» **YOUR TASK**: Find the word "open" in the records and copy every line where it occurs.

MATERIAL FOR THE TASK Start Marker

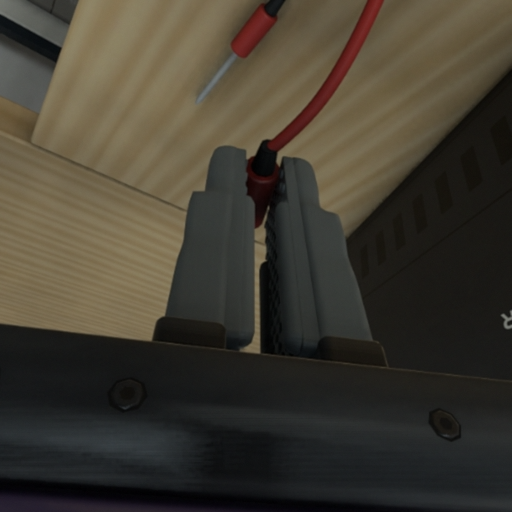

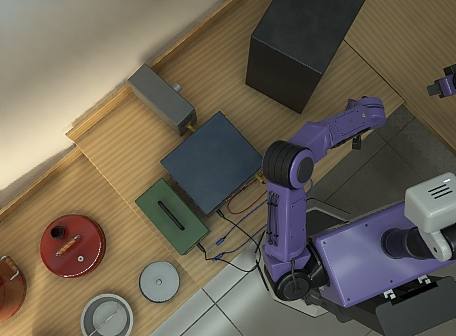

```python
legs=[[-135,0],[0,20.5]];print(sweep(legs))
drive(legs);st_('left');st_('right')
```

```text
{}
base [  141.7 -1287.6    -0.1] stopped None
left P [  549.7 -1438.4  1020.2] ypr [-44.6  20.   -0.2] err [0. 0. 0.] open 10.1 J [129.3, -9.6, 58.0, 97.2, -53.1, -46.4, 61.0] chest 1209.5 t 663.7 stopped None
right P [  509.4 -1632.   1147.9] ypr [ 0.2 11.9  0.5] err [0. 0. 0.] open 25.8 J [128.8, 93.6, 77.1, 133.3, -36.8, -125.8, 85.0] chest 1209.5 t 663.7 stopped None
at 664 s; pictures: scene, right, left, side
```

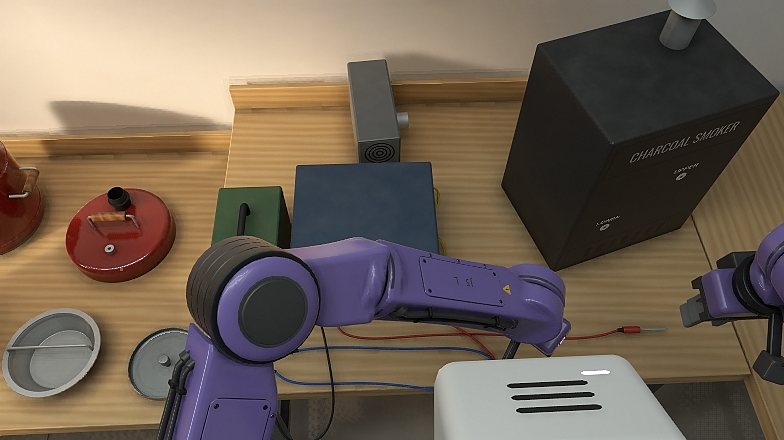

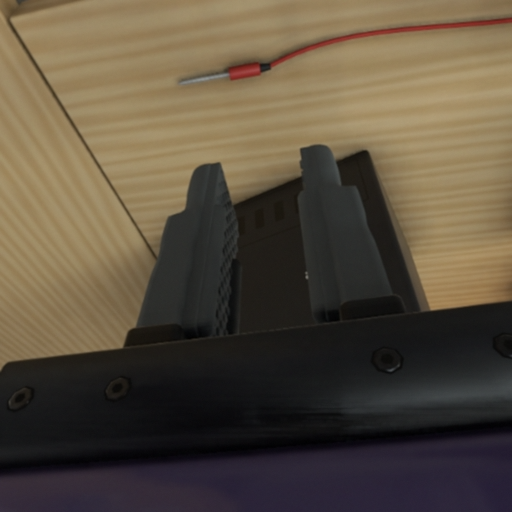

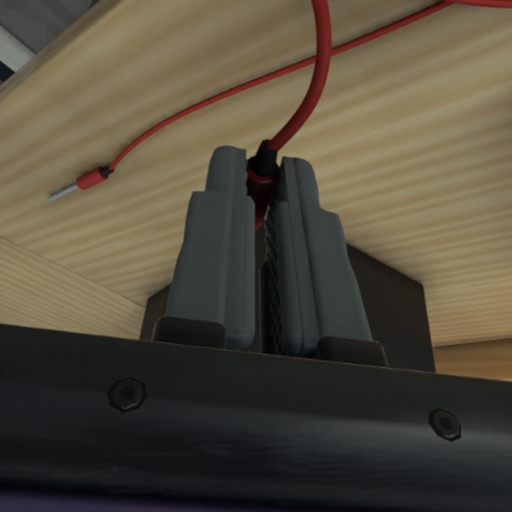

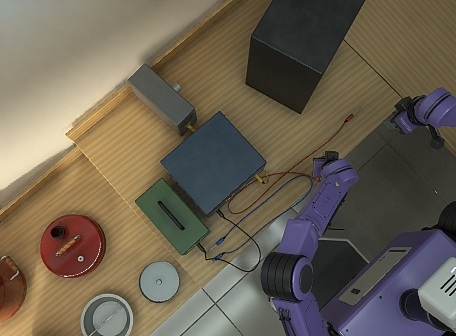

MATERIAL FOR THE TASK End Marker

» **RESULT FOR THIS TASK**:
left P [  549.7 -1438.4  1020.2] ypr [-44.6  20.   -0.2] err [0. 0. 0.] open 10.1 J [129.3, -9.6, 58.0, 97.2, -53.1, -46.4, 61.0] chest 1209.5 t 663.7 stopped None
right P [  509.4 -1632.   1147.9] ypr [ 0.2 11.9  0.5] err [0. 0. 0.] open 25.8 J [128.8, 93.6, 77.1, 133.3, -36.8, -125.8, 85.0] chest 1209.5 t 663.7 stopped None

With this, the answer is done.